По прибытии в Мукачево в гостинице я встретил Ференца Мюнниха, Антала Апро, Кароя Кишша, Дьёрдья Марошана, Шандора Ногради, Иштвана Кошшу и других знакомых партийных и государственных мужей — молчаливых и с растерянными лицами. Ведь я прибыл уже в тот день, когда еще ранее, 4 ноября, было передано сообщение о создании нового правительства Кадара и вступлении советских войск в Венгрию [73].

Буквально за несколько дней до этого, 31 октября, Хрущев на заседании Президиума ЦК КПСС заявил: «Если мы уйдем из Венгрии, это подбодрит американцев, англичан и французов, империалистов. Они поймут это как нашу слабость и будут наступать».

Было принято решение срочно создать «революционное рабоче-крестьянское правительство» во главе с Яношем Кадаром и провести военную операцию с целью свержения правительства Имре Надя. План операции, получивший название «Вихрь», был разработан под руководством министра обороны СССР Георгия Жукова [74].

По плану военных — Конева, Лащенко [75] и других — новое правительство должно было перелететь в Будапешт [76]. Но военное командование, уже после того, как дало разрешение на вылет, стало опасаться зениток мятежников [77], и экипажу самолета дали команду садиться раньше. Так, не долетев до Будапешта, мы приземлились в 100 километрах от него, в Сольноке (Szolnok), рядом с нашей танковой частью. Ночевали мы в солдатской казарме. Там же находился штаб наших войск, уже начавших вторжение в столицу.

Дальше новое правительство было решено переправить на бронетранспортерах. Для полной безопасности военные предложили Кадару перевезти его на танке.
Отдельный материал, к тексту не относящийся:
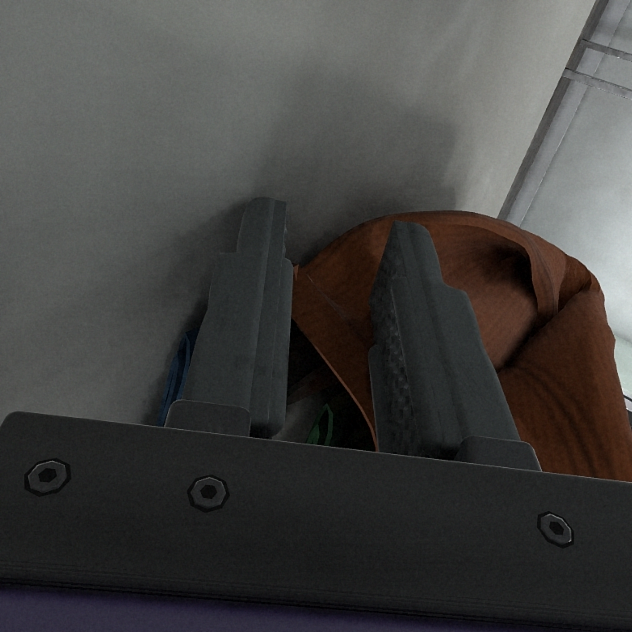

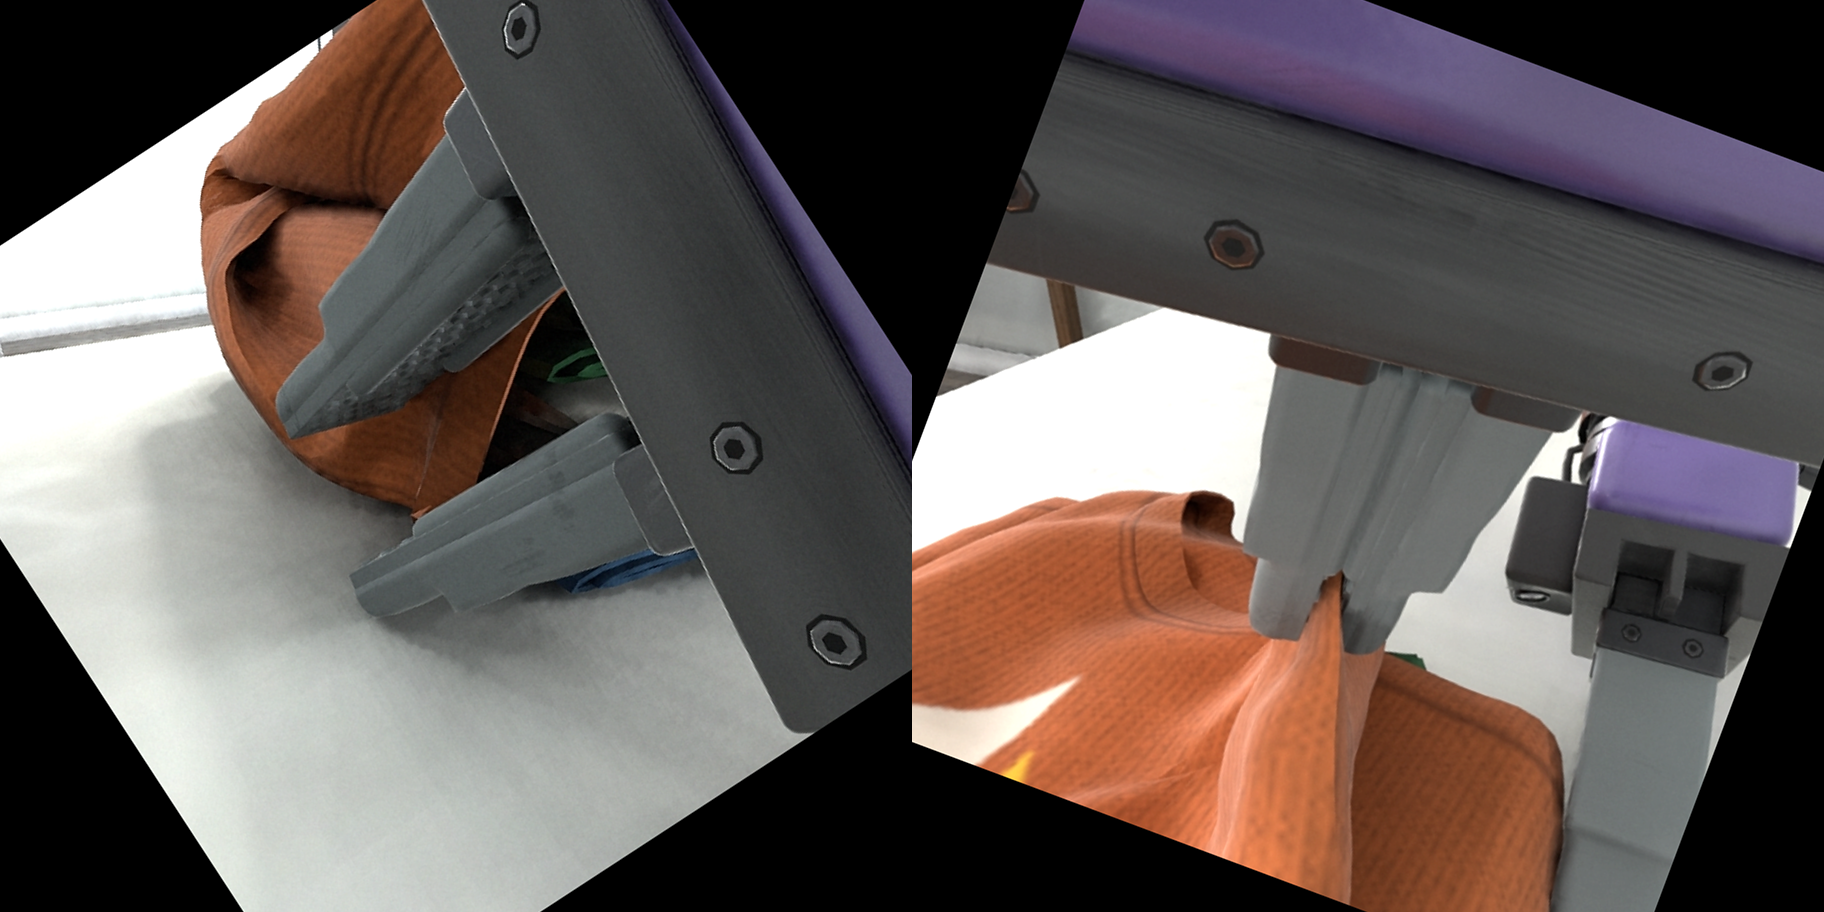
Новый глава государства согласился. В танке Т-34, на котором перевозили Кадара, кроме нас находился механик-водитель, а в боевом отделении разместился командир танка. Главный пассажир и я заняли места наводчика орудия и заряжающего.

На наши места подстелили какие-то кожаные подушки, сверху прицепили такие же, как нам сказал усатый майор, командир танка, «нештатные устройства». Мы надели танковые шлемы со шлемофонами. Все эти «устройства» в итоге помогли нам спасти головы.

В бронетранспортере, следующим за танком, находились члены нового правительства. Шли боевые действия, поэтому для большей безопасности мы переезжали ночью, и сложно было разглядеть, кто ехал в бронетранспортере.

Вся эта кавалькада охранялась целым танковым батальоном, двигавшимся, как мне объяснил позже майор, строем «ромб». В середине ромба, охраняемый со всех сторон, шел танк с Яношем Кадаром и бронетранспортеры с новоиспеченным правительством.

Всей этой операцией командовал генерал Петр Лащенко, командир Особого корпуса, он же сопровождал колонну на своем танке до самого будапештского Парламента.

Прибыли мы в Парламент, который уже охранялся советскими войсками, лишь утром 7 ноября. Нас провели по парадной лестнице, и Кадар вошел в кабинет, из которого ему предстояло руководить восставшей страной. В этот же день председатель Президиума ВНР Иштван Доби (Dobi Istvan) принял присягу нового правительства. Так началась «эпоха» Кадара — самого долгого правителя страны, венгра по национальности. Бывали до него и еще большие «долгожители», но они были иноземцами из Анжуйской и Габсбургской династий. Он управлял Венгрией более тридцати лет!